43.真宗十派について

 先日、お寺の法座で、同じ浄土真宗でも、いろいろな派に分かれていると聞きました。どうして、同じ親鸞聖人のみ教えを聞くものの中に、いろいろな派ができたのですか。

 

 同じ親鸞聖人のみ教えを仰ぐものが、いくつもの派にわかれていることに疑問を感じられるのは、もっとものことだと思います。お聞きのなっていることと思いますが、真宗は現在十の派に分かれています。しかし、これはもともと一つのものが、内部争い等によって分派したということではありません。
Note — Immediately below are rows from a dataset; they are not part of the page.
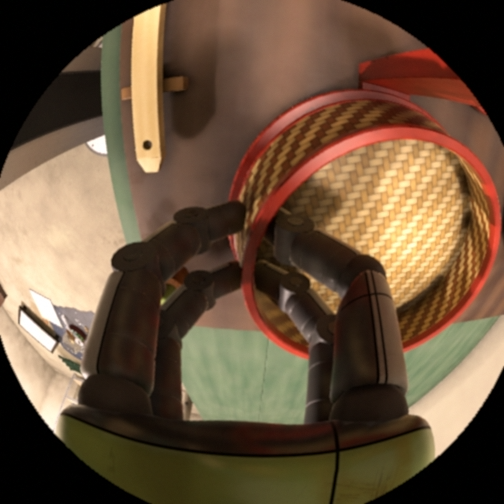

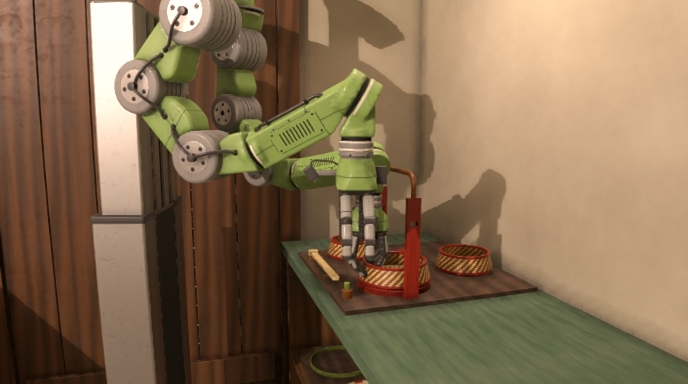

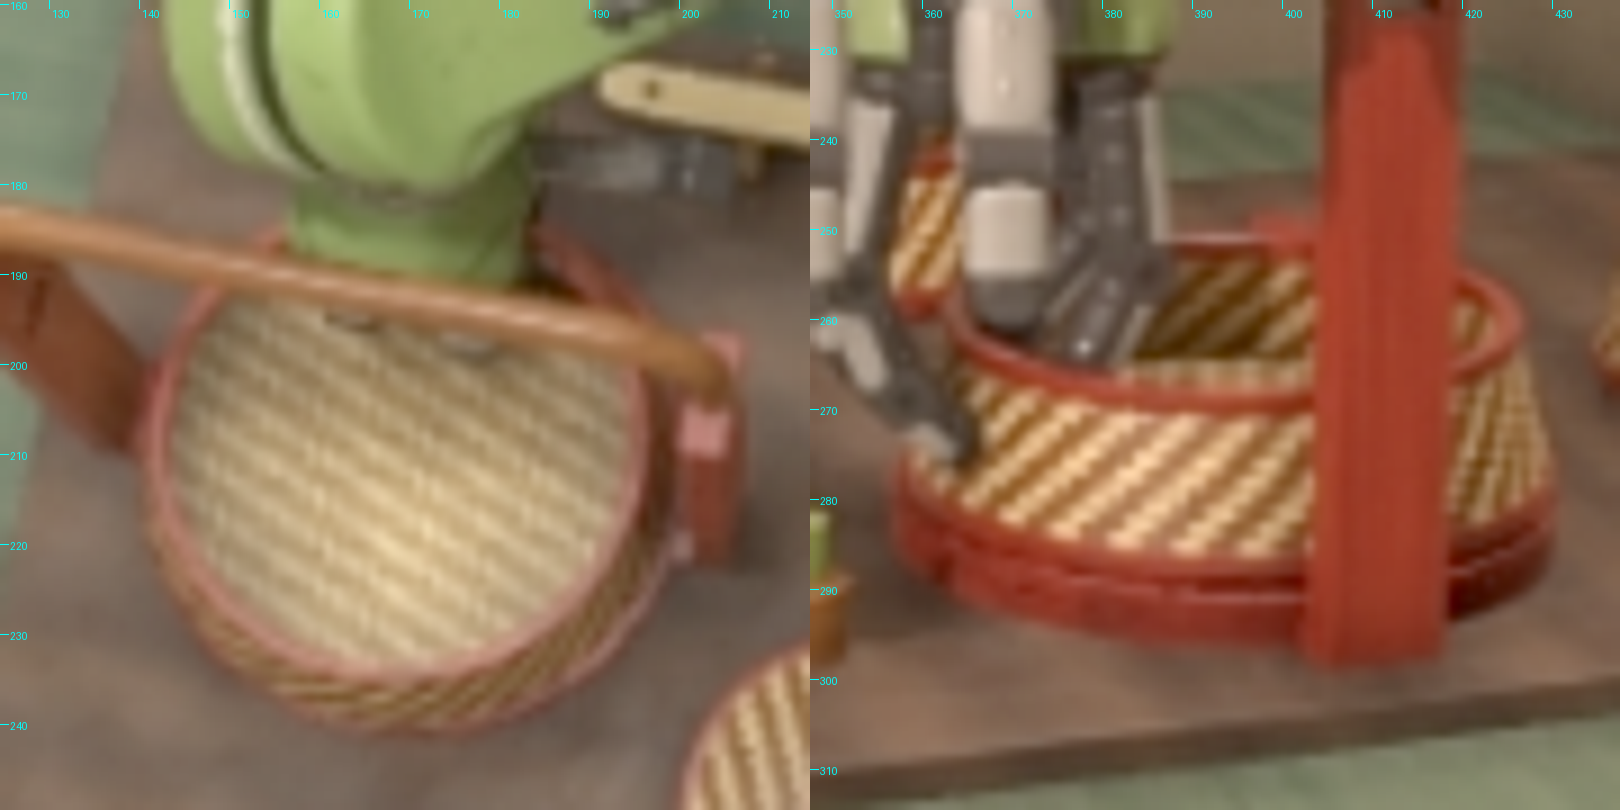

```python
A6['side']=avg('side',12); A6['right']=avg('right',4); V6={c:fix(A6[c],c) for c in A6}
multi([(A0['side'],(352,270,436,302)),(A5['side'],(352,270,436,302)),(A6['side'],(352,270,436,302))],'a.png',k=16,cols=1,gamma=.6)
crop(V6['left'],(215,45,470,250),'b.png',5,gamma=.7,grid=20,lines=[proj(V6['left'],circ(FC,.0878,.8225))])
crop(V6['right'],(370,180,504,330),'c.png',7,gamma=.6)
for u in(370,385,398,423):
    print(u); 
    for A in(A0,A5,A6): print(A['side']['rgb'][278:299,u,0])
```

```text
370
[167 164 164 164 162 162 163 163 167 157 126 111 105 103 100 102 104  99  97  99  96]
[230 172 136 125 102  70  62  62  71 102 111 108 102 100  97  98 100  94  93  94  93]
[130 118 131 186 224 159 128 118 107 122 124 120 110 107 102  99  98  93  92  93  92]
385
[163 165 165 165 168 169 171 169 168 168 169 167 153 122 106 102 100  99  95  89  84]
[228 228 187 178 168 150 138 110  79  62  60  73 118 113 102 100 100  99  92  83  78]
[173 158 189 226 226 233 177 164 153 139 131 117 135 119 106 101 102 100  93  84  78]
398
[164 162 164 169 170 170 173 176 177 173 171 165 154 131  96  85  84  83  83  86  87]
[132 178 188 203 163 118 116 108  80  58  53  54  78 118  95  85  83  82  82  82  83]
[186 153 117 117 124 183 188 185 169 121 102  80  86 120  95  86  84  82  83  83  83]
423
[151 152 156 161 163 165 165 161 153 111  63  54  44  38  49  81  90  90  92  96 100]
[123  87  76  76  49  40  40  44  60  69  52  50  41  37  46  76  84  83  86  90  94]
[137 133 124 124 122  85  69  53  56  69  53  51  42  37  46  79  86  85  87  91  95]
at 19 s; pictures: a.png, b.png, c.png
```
 そこで、どうして真宗に十の派あるのかということを、一つ一つの派の成立を通して学んでみたいと思います。

一、浄土真宗本願寺派(西本願寺)

 私たちの宗派です。親鸞聖人のご遺骨を納めた大谷の廟所を中心に、聖人の末娘の覚信尼様、その子覚恵様、そして覚恵様の子覚如上人のご苦労によって形成され、さらに第八代蓮如上人によって、現在の本願寺教団の基礎ができました。その後、歴代のご門主様のご苦労があって、今日のような、国内に一万三百余ヶ寺、海外(南北アメリカ・ヨーロッパ等)二百余の寺をもつような大きな教団になりました。

二、真宗大谷派(東本願寺)

 本願寺の第十一代顕如上人の時、織田信長が大阪石山の寺地(今の大阪城の場所)のあけ渡しを要求して、「石山合戦」が起こりました。十一年の戦の後、正親町天皇の仲裁で和議が成立しました。その後、顕如上人が亡くなられると、譲り状によって、長男教如上人ではなく、弟の准如上人が本願寺の第十二代目を継ぐことになりました。本願寺は豊臣秀吉より京都の堀川六条に土地の寄進をうけ、寺域が整備されました。これが現在の西本願寺です。
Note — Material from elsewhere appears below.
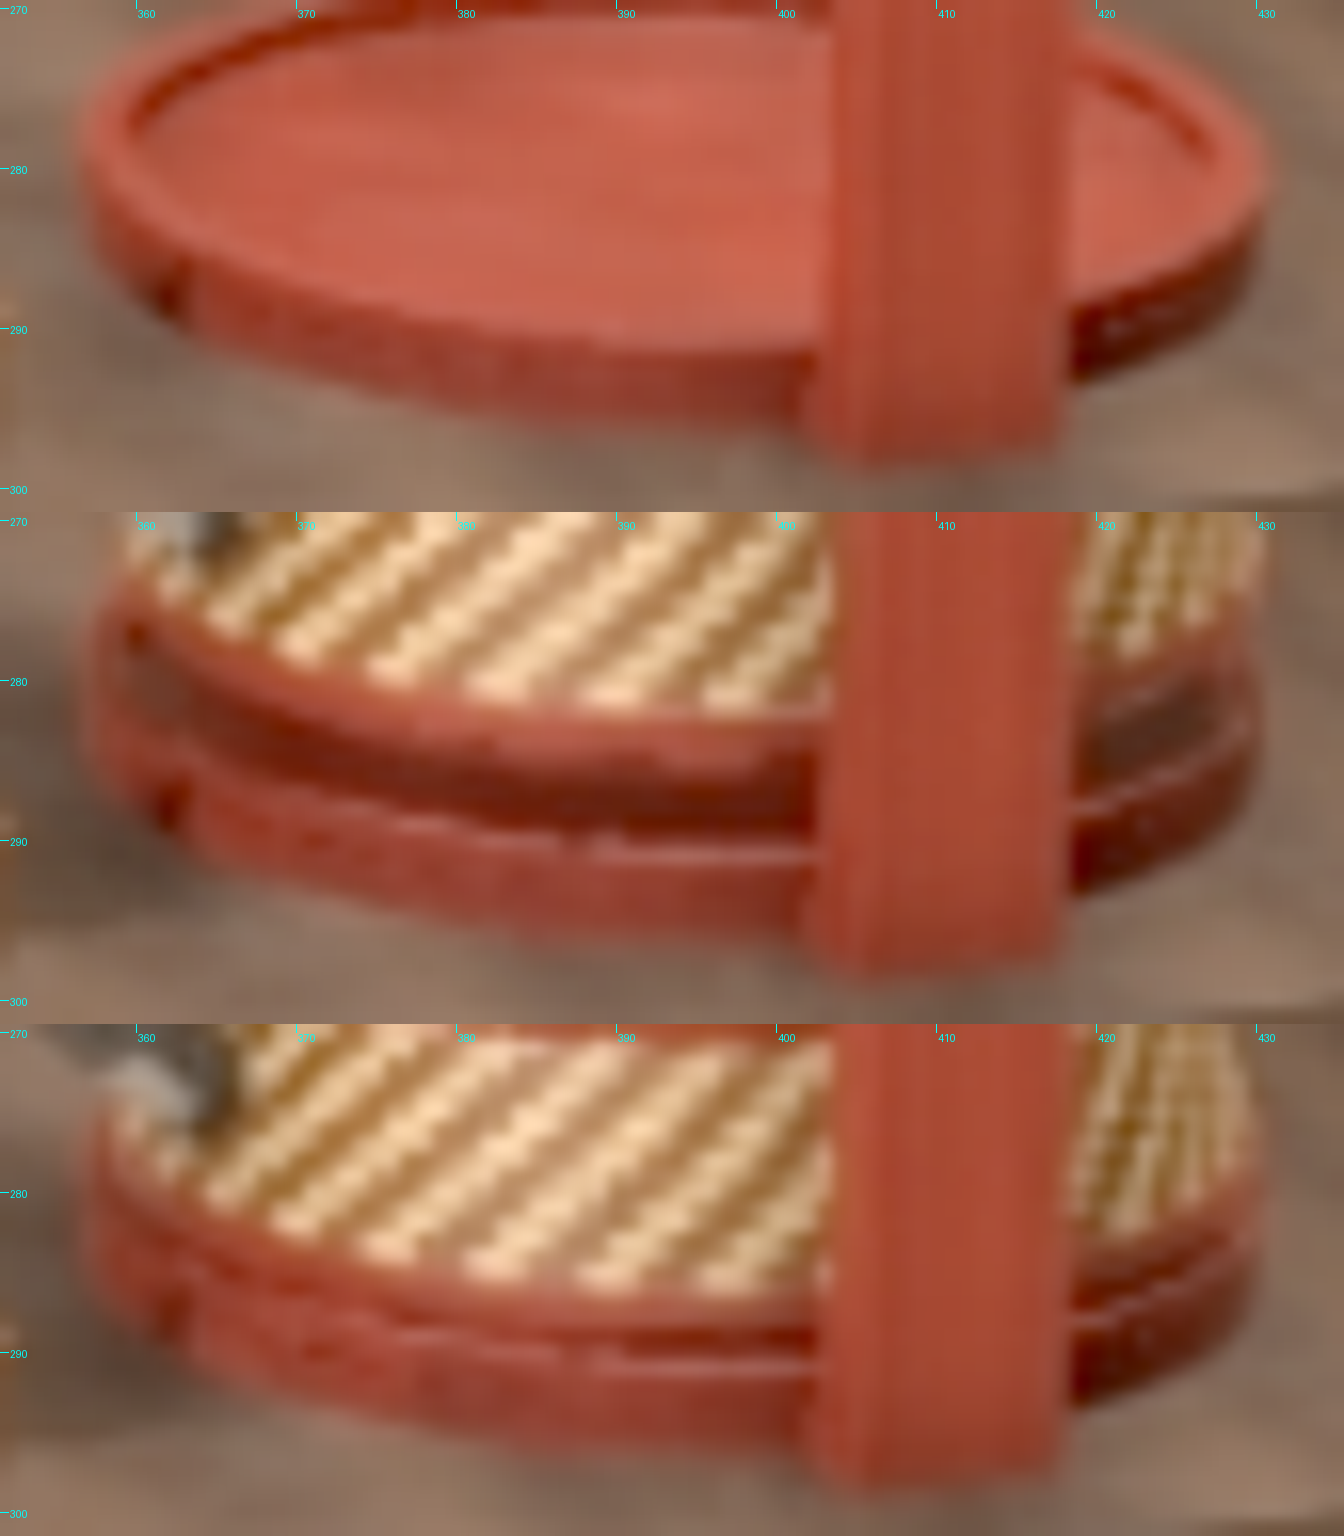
 一方、教如上人は、後に、徳川家康から烏丸七条に土地の寄進をうけ、寺院を建立しました。これが現在の東本願寺となったのです。この教如上人によってはじめられた本願寺を中心に形成されたのが真宗大谷派です。

三、真宗高田派(専修寺)

親鸞聖人帰洛後、下野国(栃木県)高田の真仏・顕智(共に聖人のお弟子)

を中心に形成された宗派です。本山専修寺は、もともと下野の高田にありましたが、第十代真慧上人の時、教線が大いにのび、現在の伊勢の一身田に移りました。

四、真宗仏光寺派(仏光寺)

親鸞聖人のお弟子の源海が建立したと伝えられる山科のお寺(興正寺、後に仏光寺と改称)を中心に形成された宗派です。第七代了源上人の時、隆盛をきわめましたが、第十二代性善上人の長子経豪が多くの寺院、門弟と共に本願寺の蓮如上人に帰順したことによって、その勢力の大半を失いました。

五、真宗興正派(興正寺)

仏光寺第十二代性善上人の長子経豪が多くの寺院、門弟と共に本願寺蓮如

上人に帰順し、蓮教と改名し、山科に一寺を建立し、仏光寺の旧称興正寺と号しました。後、本願寺と共にあり、本願寺が現在地に移転すると同時に、興正寺も現在地に寺基を定めるという不離の関係がありましたが、明治九年、興正寺および、その末寺が本願寺派より独立して構成したのが興正派です。

六、真宗木辺派(錦織寺)

親鸞聖人は関東より帰洛の途中、現在の錦織寺の土地にあった毘沙門堂に

滞在して、多くの人を教化されました。その時教化を受けた願明とその子

愚咄、慈空によって建立された錦織寺を中心に形成された宗派です。

七、真宗出雲路派(毫摂寺)

本願寺第三代覚如上人の門弟の乗専が丹波に建立した毫摂寺が後に摂津の

小浜に再建されました。時の住職善秀の弟善鎮は越前に赴き一ケ寺を建立、これも毫摂寺と号しました。この越前の毫摂寺を中心に形成された宗派が出雲路派です。

八、真宗誠照寺派(誠照寺)

九、真宗三門徒派(専照寺)

十、真宗山元派(証誠寺)

これらの三派は、三河の和田門徒の祖、円善の弟子である如導の教化によ

って形成された宗派です。

 すなわち、如導の高弟であった道性を中心に形成された横越門徒の寺が証誠寺であり、その宗派が山元派です。

 道性の子如覚を中心に形成された鯖江門徒の建てたのが誠照寺であり、その宗派が誠照寺派です。

 如導の後裔である浄一を中心にした中野門徒の寺が専照寺であり、その宗派が三門徒派です。

 

 以上が親鸞聖人のみ教えを伝える真宗十派です。

 現在では、この十派が真宗教団連合を結成して、相互に連絡連携して、親鸞聖人のみ教えを伝えるために努力しています。